На немецком Левка сидел на первой парте второго ряда, и я зорко следила, стараясь подметить в его поведении что-то особенное, но мне не удалось этого сделать. Я теперь больше, чем всегда, боюсь смотреть на него, скорее, не боюсь, а не могу – стоит мне лишь на минуту взглянуть на него, как тотчас какая-то сила заставляет отворачиваться. Весьма любопытно и забавно – сижу на уроке и верчу глазами то на него, то от него.

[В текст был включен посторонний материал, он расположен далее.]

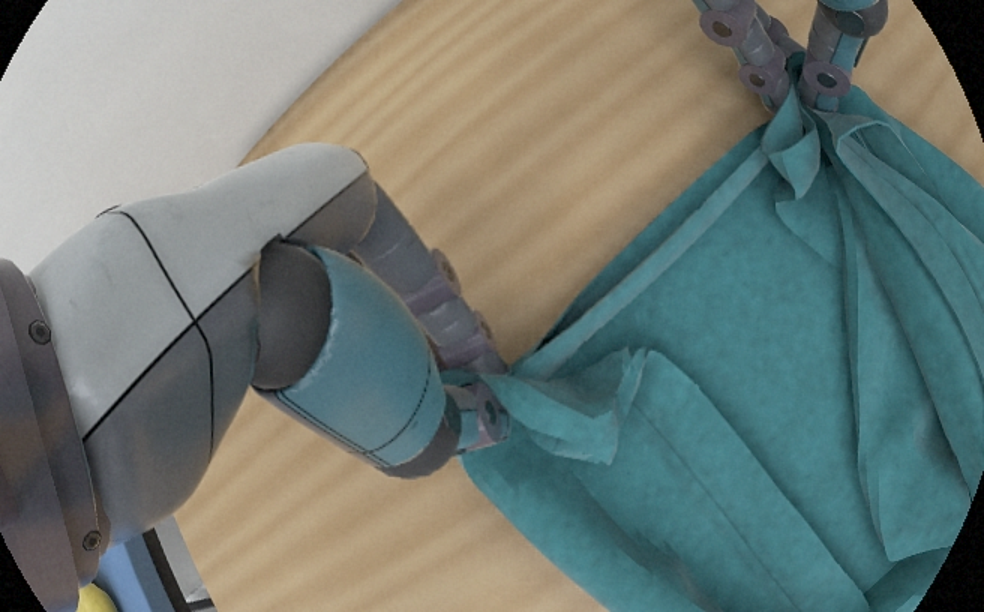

<30 декабря 1932>Вчера распустили нас на каникулы. Желание, которое за последнее время целиком овладело мной, исполнилось. Какое блаженство не думать некоторое время о школе, не рыться в тетрадях, не зубрить древнюю Вавилонию или физические свойства почв по биологии, не откладывать больше писания дневника, за который я не бралась последнюю неделю. До чего приятно ощущение полной свободы: захочешь – будешь рисовать, захочешь – писать или читать, а то, подхватив коньки, можно уехать на каток, куда так манят матово-прозрачный лед и мчащиеся стрелой фигуры. Девятого опять будет вечеринка у И. Ю., мне немного жутко, хотя я и стараюсь прогнать страх, но все же при воспоминании об этом в глубине души начинает что-то шевелиться, слегка покалывая.

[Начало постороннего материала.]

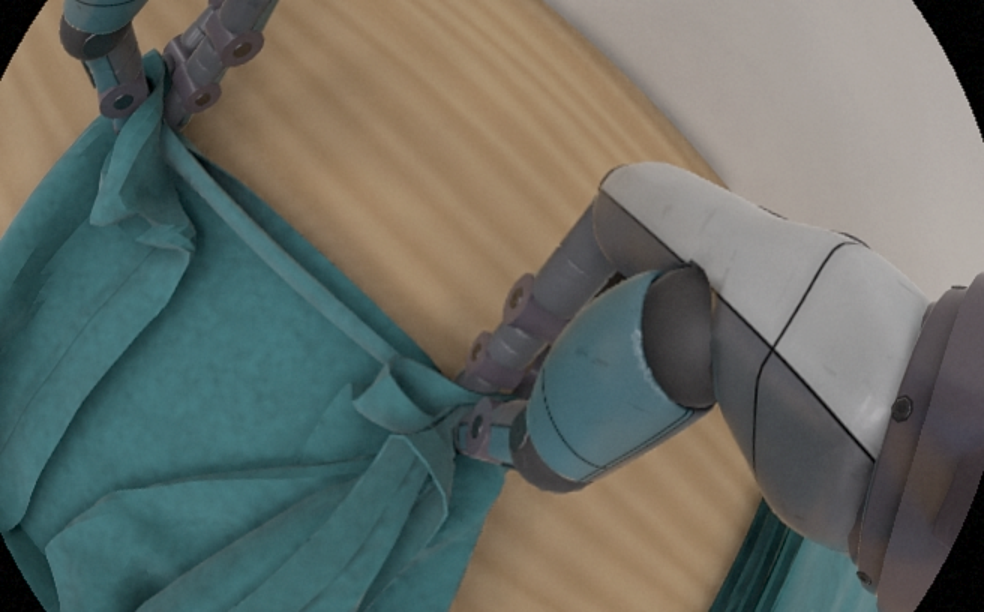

Ровно с двадцать четвертого я не бралась за дневник, откладывая все на каникулы. Этот день был странный день, какого я не помню в своей жизни. Во-первых, был день моего рождения, и мне было неприятно больно мое равнодушие, с которым я отнеслась к подаркам, было немного стыдно перед мамой, и все это от того, что И. Ю. вздумала устроить вечеринку. Еще раньше я решила не идти, но, когда появилась возможность сделать это и я очутилась в положении добровольного заточения, чувства мои начали двоиться. К концу занятий мне уже так нестерпимо хотелось на вечеринку, что я еле сдерживала себя, старалась заглушить голос, который уговаривал остаться.
Я решила пойти, но мама оказалась против, и я должна была остаться дома. Весь день я была сама не своя, ничего не делала, ходила по комнатам и чуть не плакала от досады. К вечеру я все-таки вырвалась на несколько минут к Ире, и, когда вернулась домой, настроение было веселое и спокойное – все как рукой сняло. Хотела написать много, но нет уже настроения. Хочется написать какой-нибудь рассказ, но нет сюжета. Порой проносится что-то в голове, но неясное и туманно-бес форменное.

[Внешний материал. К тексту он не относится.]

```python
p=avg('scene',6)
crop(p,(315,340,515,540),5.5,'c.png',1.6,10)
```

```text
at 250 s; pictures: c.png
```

<4 января 1933>Новый год прошел для меня совершенно обыденно. Как всегда, читала книгу и ждала маму, а около двенадцати часов ночи мы пошли домой. В двенадцать играли «Интернационал» и мощно пел хор. Ох, люблю я эту песню! Вот и начался новый год. Я два раза была на катке, и сейчас сильно болят ноги, по обыкновению, занимаюсь ничегонеделанием и страданием о пропавших зря часах – к сожалению, это у меня бывает всегда, и отделаться трудно.
Так жаль, например, сегодня было покончить со своим воображением, и я не покончила. Читала у бабушки Чехова только потому, что в комнате все время кто-нибудь находится, но и читая, ухитрялась думать о другом. У каждого есть свои недостатки. Например, как хочется сразу и сделать прекрасный рисунок, и написать что-нибудь хорошее, и хорошо играть на рояле, и много читать. Попробуй ухитрись. Мудрено! Кроме того, еще ходьба за картошкой в магазин, занятия немецким языком, поход на каток.
Скоро вечеринка у И. Ю., Ирина не идет, я тоже хотела не пойти, но заговорило вдруг самолюбие, мне стало стыдно, что без нее я не могу, так что решила идти, хотя и страшно. Сегодня записала под свежим впечатлением: «Да, это было давно». За чаем мы с Женей и Лялей дурили на эту тему, вот мне и засела в голову эта мысль. О Левке я почти не думаю, а думая, представляю его очень смутно и туманно, хотя это еще не значит, что я к нему равнодушна. Хорошие глаза у него и у И. Ю., люблю их и сама не знаю, кого больше.